NYPD to document all vehicle stops to accommodate NYC law aimed at curbing racial profiling

By THOMAS TRACY

NYPD officers will have to document every traffic stop — whether or not they result in tickets or other legal action — to accommodate a new city law meant to ensure vehicles aren’t pulled over because of their occupants’ race.

Once the ball falls in Times Square, cops will have to fill out a “vehicle report” for every stop and indicate the ethnicity, gender and age of the driver, says a directive sent to police this week.

The new rule takes effect New Year’s Day.

“The vehicle report will document information pertaining to all car stops including nonmotor vehicles such as bicycles, irrespective of enforcement action taken by officers in the field,” stated the directive.

The new reporting rule is the Police Department’s way of fulfilling a law passed by the City Council in March that requires the NYPD to “issue a quarterly report on all vehicle stops.”

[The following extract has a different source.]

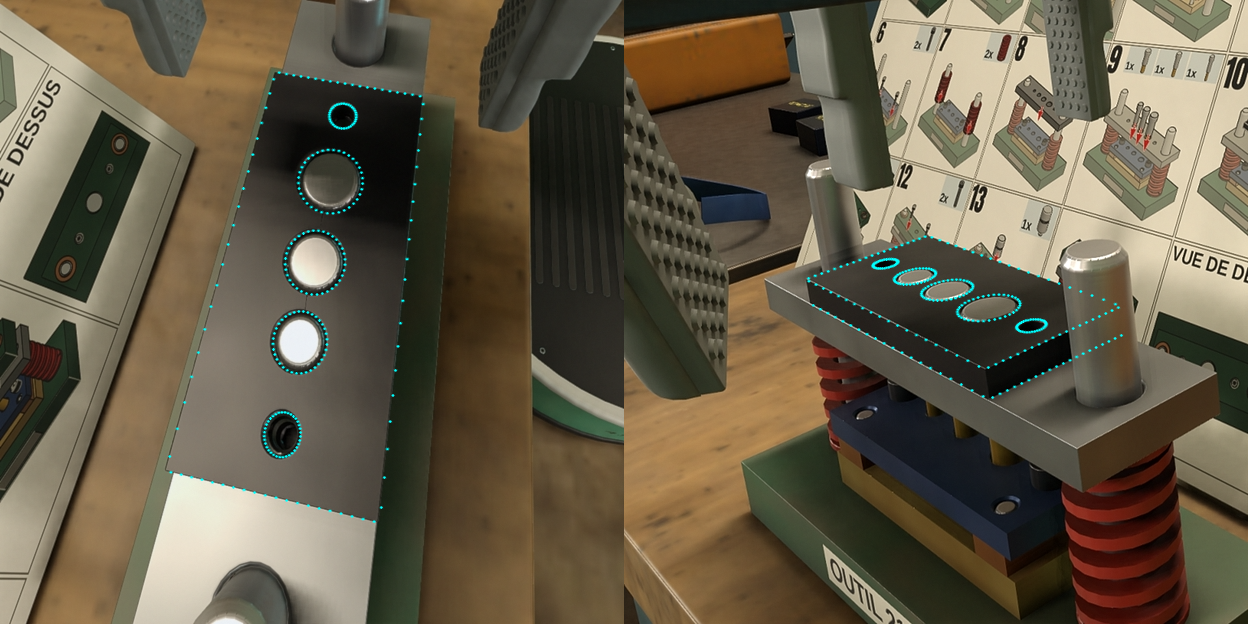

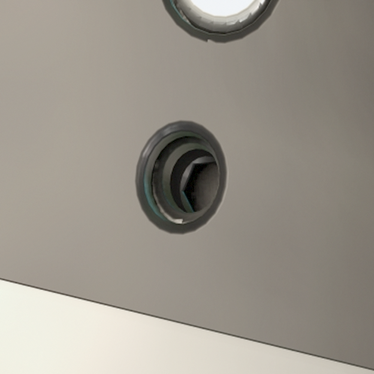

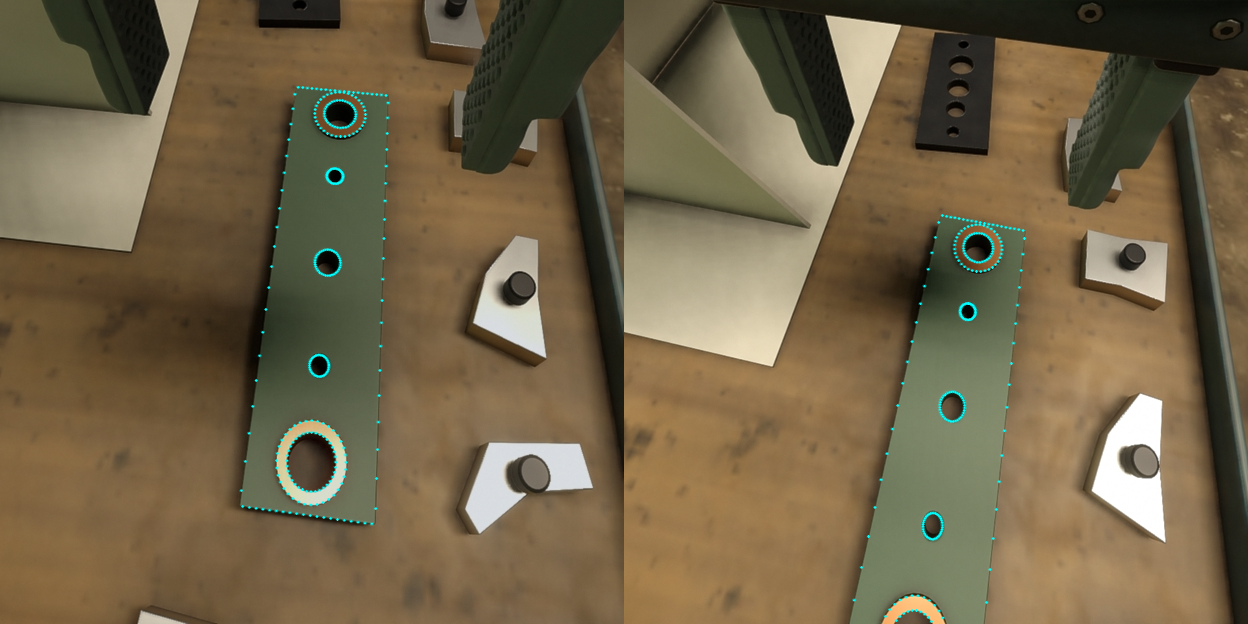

“The report would include the number of summonses issued, arrests made, vehicles seized, related use-of-force incidents, and vehicles searched and whether consent was provided,” the law states. “This information would be disaggregated by precinct, race, ethnicity, and age of the driver.”

“We are complying with the requirements” of the statute, the NYPD said in a statement.

Advocates said the law will help the public know if police officers consider motorists’ race when they stop vehicles, said Christopher Dunn, legal director of the New York Civil Liberties Union.

“This change closes a large reporting loophole that allowed the NYPD to evade accountability for vehicle stops. The public now will know whether, as we suspect, racial profiling fuels police stops of cars just as it has fueled police stops of pedestrians,” Dunn said.

City Council member Adrienne Adams also hailed measure, calling it “a crucial reform that results in greater police accountability and transparency.”

Rank-and-file cops said the vehicle report is just a new version of the “stop-and-frisk” form — where cops note the age, race and gender of everyone they stop, even if legal action isn’t taken.

The department revamped the stop-and-frisk forms and appointed a monitor to oversee reform after a federal judge in 2013 determined the practice was being carried out in an unconstitutional way because cops were unduly targeting minorities.

The stop-and-frisk controversy peaked in 2011, when nearly 700,000 people were stopped by cops.

Patrick Lynch, president of the Police Benevolent Association, said the City Council should focus more on curbing crime.

“They passed bill after bill to further the anti-police narrative, but did absolutely nothing to help us curb the bloodshed in our neighborhoods,” Lynch said.